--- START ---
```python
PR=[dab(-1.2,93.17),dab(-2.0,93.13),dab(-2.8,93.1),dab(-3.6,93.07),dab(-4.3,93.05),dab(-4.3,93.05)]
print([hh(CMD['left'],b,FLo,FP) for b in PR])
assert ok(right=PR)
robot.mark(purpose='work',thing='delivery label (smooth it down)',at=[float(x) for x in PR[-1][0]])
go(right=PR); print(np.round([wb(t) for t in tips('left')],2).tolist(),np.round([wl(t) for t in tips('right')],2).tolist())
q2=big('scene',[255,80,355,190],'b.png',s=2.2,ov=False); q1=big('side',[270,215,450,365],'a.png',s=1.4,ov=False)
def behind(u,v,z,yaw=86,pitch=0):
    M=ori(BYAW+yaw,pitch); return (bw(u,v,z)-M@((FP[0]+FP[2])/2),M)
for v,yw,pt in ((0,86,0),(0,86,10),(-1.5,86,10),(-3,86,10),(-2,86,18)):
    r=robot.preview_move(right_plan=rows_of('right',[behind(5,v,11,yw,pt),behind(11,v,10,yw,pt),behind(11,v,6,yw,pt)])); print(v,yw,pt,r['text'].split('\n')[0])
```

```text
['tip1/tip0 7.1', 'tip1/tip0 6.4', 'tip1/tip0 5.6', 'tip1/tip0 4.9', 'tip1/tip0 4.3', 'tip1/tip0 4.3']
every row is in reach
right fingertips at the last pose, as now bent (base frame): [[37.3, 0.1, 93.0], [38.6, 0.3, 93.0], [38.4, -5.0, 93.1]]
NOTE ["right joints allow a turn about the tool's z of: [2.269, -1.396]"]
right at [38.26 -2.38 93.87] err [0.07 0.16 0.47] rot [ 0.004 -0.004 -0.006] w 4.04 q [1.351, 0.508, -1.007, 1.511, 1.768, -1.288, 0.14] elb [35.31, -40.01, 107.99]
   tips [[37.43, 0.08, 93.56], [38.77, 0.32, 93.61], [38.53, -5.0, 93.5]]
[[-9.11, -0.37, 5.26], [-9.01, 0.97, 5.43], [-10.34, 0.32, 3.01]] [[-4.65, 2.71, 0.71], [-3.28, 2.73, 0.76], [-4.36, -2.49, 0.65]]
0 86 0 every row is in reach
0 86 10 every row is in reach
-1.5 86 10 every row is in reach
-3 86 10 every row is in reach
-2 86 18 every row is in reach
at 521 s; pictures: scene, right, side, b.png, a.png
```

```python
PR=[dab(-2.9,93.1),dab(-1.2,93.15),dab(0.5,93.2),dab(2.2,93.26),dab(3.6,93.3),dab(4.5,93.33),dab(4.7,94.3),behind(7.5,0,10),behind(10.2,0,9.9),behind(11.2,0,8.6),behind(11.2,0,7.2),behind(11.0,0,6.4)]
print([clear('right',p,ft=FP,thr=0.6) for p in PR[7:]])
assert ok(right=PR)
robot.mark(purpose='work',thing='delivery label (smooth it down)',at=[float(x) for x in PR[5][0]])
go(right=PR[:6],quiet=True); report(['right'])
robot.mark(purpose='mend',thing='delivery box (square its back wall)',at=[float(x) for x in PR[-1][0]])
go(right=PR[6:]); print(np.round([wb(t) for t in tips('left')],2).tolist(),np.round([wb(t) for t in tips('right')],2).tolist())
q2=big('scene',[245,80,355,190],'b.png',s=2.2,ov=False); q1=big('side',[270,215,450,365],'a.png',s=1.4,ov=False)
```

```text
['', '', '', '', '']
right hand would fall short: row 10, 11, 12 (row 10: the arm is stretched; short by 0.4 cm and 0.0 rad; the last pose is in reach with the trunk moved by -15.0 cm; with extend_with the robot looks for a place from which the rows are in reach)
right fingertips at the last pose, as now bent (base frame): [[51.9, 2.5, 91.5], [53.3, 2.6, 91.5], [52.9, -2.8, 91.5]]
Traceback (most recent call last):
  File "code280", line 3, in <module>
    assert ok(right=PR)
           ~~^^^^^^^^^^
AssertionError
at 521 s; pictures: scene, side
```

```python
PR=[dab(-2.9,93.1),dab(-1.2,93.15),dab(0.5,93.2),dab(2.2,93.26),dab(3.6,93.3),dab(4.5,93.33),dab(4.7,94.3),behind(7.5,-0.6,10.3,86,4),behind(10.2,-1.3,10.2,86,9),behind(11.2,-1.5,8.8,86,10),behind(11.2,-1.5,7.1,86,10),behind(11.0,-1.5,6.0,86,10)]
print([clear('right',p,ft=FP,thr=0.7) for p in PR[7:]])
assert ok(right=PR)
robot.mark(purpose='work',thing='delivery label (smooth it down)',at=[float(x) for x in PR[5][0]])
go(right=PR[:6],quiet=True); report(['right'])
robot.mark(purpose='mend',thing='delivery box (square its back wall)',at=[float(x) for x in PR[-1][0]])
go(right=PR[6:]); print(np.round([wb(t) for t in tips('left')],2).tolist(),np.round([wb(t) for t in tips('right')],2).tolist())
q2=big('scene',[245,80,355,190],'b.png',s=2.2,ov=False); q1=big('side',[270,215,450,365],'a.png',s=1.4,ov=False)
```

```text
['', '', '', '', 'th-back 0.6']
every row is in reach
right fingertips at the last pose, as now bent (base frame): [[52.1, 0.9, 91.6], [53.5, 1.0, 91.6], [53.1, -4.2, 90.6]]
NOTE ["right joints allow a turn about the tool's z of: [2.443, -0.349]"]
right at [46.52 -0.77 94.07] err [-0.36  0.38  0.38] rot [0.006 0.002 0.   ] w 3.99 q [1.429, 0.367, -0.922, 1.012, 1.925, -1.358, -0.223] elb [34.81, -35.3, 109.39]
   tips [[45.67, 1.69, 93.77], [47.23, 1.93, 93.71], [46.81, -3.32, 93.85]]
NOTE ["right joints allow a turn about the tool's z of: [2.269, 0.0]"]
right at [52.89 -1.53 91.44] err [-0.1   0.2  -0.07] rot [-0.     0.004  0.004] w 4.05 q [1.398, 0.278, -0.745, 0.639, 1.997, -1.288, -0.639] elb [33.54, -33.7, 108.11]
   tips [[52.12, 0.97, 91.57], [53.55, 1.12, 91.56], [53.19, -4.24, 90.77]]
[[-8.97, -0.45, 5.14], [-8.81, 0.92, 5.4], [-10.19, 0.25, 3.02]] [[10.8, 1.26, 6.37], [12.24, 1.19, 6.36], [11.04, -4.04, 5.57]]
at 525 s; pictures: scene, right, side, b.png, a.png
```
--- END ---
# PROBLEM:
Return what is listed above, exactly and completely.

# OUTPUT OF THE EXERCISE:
```python
PR=[dab(-1.2,93.17),dab(-2.0,93.13),dab(-2.8,93.1),dab(-3.6,93.07),dab(-4.3,93.05),dab(-4.3,93.05)]
print([hh(CMD['left'],b,FLo,FP) for b in PR])
assert ok(right=PR)
robot.mark(purpose='work',thing='delivery label (smooth it down)',at=[float(x) for x in PR[-1][0]])
go(right=PR); print(np.round([wb(t) for t in tips('left')],2).tolist(),np.round([wl(t) for t in tips('right')],2).tolist())
q2=big('scene',[255,80,355,190],'b.png',s=2.2,ov=False); q1=big('side',[270,215,450,365],'a.png',s=1.4,ov=False)
def behind(u,v,z,yaw=86,pitch=0):
    M=ori(BYAW+yaw,pitch); return (bw(u,v,z)-M@((FP[0]+FP[2])/2),M)
for v,yw,pt in ((0,86,0),(0,86,10),(-1.5,86,10),(-3,86,10),(-2,86,18)):
    r=robot.preview_move(right_plan=rows_of('right',[behind(5,v,11,yw,pt),behind(11,v,10,yw,pt),behind(11,v,6,yw,pt)])); print(v,yw,pt,r['text'].split('\n')[0])
```

```text
['tip1/tip0 7.1', 'tip1/tip0 6.4', 'tip1/tip0 5.6', 'tip1/tip0 4.9', 'tip1/tip0 4.3', 'tip1/tip0 4.3']
every row is in reach
right fingertips at the last pose, as now bent (base frame): [[37.3, 0.1, 93.0], [38.6, 0.3, 93.0], [38.4, -5.0, 93.1]]
NOTE ["right joints allow a turn about the tool's z of: [2.269, -1.396]"]
right at [38.26 -2.38 93.87] err [0.07 0.16 0.47] rot [ 0.004 -0.004 -0.006] w 4.04 q [1.351, 0.508, -1.007, 1.511, 1.768, -1.288, 0.14] elb [35.31, -40.01, 107.99]
   tips [[37.43, 0.08, 93.56], [38.77, 0.32, 93.61], [38.53, -5.0, 93.5]]
[[-9.11, -0.37, 5.26], [-9.01, 0.97, 5.43], [-10.34, 0.32, 3.01]] [[-4.65, 2.71, 0.71], [-3.28, 2.73, 0.76], [-4.36, -2.49, 0.65]]
0 86 0 every row is in reach
0 86 10 every row is in reach
-1.5 86 10 every row is in reach
-3 86 10 every row is in reach
-2 86 18 every row is in reach
at 521 s; pictures: scene, right, side, b.png, a.png
```

```python
PR=[dab(-2.9,93.1),dab(-1.2,93.15),dab(0.5,93.2),dab(2.2,93.26),dab(3.6,93.3),dab(4.5,93.33),dab(4.7,94.3),behind(7.5,0,10),behind(10.2,0,9.9),behind(11.2,0,8.6),behind(11.2,0,7.2),behind(11.0,0,6.4)]
print([clear('right',p,ft=FP,thr=0.6) for p in PR[7:]])
assert ok(right=PR)
robot.mark(purpose='work',thing='delivery label (smooth it down)',at=[float(x) for x in PR[5][0]])
go(right=PR[:6],quiet=True); report(['right'])
robot.mark(purpose='mend',thing='delivery box (square its back wall)',at=[float(x) for x in PR[-1][0]])
go(right=PR[6:]); print(np.round([wb(t) for t in tips('left')],2).tolist(),np.round([wb(t) for t in tips('right')],2).tolist())
q2=big('scene',[245,80,355,190],'b.png',s=2.2,ov=False); q1=big('side',[270,215,450,365],'a.png',s=1.4,ov=False)
```

```text
['', '', '', '', '']
right hand would fall short: row 10, 11, 12 (row 10: the arm is stretched; short by 0.4 cm and 0.0 rad; the last pose is in reach with the trunk moved by -15.0 cm; with extend_with the robot looks for a place from which the rows are in reach)
right fingertips at the last pose, as now bent (base frame): [[51.9, 2.5, 91.5], [53.3, 2.6, 91.5], [52.9, -2.8, 91.5]]
Traceback (most recent call last):
  File "code280", line 3, in <module>
    assert ok(right=PR)
           ~~^^^^^^^^^^
AssertionError
at 521 s; pictures: scene, side
```

```python
PR=[dab(-2.9,93.1),dab(-1.2,93.15),dab(0.5,93.2),dab(2.2,93.26),dab(3.6,93.3),dab(4.5,93.33),dab(4.7,94.3),behind(7.5,-0.6,10.3,86,4),behind(10.2,-1.3,10.2,86,9),behind(11.2,-1.5,8.8,86,10),behind(11.2,-1.5,7.1,86,10),behind(11.0,-1.5,6.0,86,10)]
print([clear('right',p,ft=FP,thr=0.7) for p in PR[7:]])
assert ok(right=PR)
robot.mark(purpose='work',thing='delivery label (smooth it down)',at=[float(x) for x in PR[5][0]])
go(right=PR[:6],quiet=True); report(['right'])
robot.mark(purpose='mend',thing='delivery box (square its back wall)',at=[float(x) for x in PR[-1][0]])
go(right=PR[6:]); print(np.round([wb(t) for t in tips('left')],2).tolist(),np.round([wb(t) for t in tips('right')],2).tolist())
q2=big('scene',[245,80,355,190],'b.png',s=2.2,ov=False); q1=big('side',[270,215,450,365],'a.png',s=1.4,ov=False)
```

```text
['', '', '', '', 'th-back 0.6']
every row is in reach
right fingertips at the last pose, as now bent (base frame): [[52.1, 0.9, 91.6], [53.5, 1.0, 91.6], [53.1, -4.2, 90.6]]
NOTE ["right joints allow a turn about the tool's z of: [2.443, -0.349]"]
right at [46.52 -0.77 94.07] err [-0.36  0.38  0.38] rot [0.006 0.002 0.   ] w 3.99 q [1.429, 0.367, -0.922, 1.012, 1.925, -1.358, -0.223] elb [34.81, -35.3, 109.39]
   tips [[45.67, 1.69, 93.77], [47.23, 1.93, 93.71], [46.81, -3.32, 93.85]]
NOTE ["right joints allow a turn about the tool's z of: [2.269, 0.0]"]
right at [52.89 -1.53 91.44] err [-0.1   0.2  -0.07] rot [-0.     0.004  0.004] w 4.05 q [1.398, 0.278, -0.745, 0.639, 1.997, -1.288, -0.639] elb [33.54, -33.7, 108.11]
   tips [[52.12, 0.97, 91.57], [53.55, 1.12, 91.56], [53.19, -4.24, 90.77]]
[[-8.97, -0.45, 5.14], [-8.81, 0.92, 5.4], [-10.19, 0.25, 3.02]] [[10.8, 1.26, 6.37], [12.24, 1.19, 6.36], [11.04, -4.04, 5.57]]
at 525 s; pictures: scene, right, side, b.png, a.png
```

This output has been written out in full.